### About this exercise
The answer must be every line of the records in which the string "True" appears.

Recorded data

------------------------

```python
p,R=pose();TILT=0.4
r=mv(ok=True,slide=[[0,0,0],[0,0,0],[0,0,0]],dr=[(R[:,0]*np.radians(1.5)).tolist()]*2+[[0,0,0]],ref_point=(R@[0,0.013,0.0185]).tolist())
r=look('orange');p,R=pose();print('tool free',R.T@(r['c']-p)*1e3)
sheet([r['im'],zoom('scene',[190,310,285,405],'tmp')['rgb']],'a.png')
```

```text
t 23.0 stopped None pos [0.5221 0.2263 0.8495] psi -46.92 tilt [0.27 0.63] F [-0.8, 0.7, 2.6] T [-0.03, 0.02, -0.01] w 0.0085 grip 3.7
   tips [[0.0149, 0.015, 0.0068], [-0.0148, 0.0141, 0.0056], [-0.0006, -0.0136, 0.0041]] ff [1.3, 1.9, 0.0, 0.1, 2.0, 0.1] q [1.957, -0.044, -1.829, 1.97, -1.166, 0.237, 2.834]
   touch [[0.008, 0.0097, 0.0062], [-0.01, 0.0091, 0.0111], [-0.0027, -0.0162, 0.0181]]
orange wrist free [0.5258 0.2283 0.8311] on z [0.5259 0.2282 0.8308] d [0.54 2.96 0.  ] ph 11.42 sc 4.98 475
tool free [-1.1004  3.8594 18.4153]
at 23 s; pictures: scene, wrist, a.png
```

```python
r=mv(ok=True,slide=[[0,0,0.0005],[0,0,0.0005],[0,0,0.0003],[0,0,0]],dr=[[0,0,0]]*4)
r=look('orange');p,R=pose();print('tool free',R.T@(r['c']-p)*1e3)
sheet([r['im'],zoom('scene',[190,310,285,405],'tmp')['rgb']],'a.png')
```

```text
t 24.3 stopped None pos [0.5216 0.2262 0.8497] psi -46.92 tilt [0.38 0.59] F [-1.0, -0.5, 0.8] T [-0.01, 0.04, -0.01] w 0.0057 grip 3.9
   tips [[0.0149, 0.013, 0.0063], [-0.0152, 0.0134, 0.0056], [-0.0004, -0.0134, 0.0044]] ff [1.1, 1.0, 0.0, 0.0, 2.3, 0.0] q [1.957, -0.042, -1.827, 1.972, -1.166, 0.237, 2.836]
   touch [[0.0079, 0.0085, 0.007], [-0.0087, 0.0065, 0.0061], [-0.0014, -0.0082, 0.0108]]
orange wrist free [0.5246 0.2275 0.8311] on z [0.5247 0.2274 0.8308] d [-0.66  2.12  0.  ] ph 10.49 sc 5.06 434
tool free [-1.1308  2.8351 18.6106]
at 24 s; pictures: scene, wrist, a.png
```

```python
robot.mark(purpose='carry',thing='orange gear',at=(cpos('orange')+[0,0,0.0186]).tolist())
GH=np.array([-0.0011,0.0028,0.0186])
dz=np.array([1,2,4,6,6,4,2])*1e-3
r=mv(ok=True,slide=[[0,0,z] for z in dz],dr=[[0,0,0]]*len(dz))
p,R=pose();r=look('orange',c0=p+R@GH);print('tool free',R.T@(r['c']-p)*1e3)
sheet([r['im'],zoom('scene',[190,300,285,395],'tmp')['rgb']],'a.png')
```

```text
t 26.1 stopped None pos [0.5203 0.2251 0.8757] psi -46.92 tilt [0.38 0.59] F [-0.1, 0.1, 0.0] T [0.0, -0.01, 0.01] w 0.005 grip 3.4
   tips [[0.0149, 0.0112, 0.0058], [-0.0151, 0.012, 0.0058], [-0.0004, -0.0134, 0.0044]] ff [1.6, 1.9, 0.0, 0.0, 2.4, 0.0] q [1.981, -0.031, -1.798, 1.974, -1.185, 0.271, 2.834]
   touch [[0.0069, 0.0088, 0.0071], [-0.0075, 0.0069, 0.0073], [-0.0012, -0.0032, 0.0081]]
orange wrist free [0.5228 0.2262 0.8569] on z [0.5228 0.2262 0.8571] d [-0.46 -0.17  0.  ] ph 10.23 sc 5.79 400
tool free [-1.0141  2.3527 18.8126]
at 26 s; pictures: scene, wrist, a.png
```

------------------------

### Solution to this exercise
r=mv(ok=True,slide=[[0,0,0],[0,0,0],[0,0,0]],dr=[(R[:,0]*np.radians(1.5)).tolist()]*2+[[0,0,0]],ref_point=(R@[0,0.013,0.0185]).tolist())
r=mv(ok=True,slide=[[0,0,0.0005],[0,0,0.0005],[0,0,0.0003],[0,0,0]],dr=[[0,0,0]]*4)
r=mv(ok=True,slide=[[0,0,z] for z in dz],dr=[[0,0,0]]*len(dz))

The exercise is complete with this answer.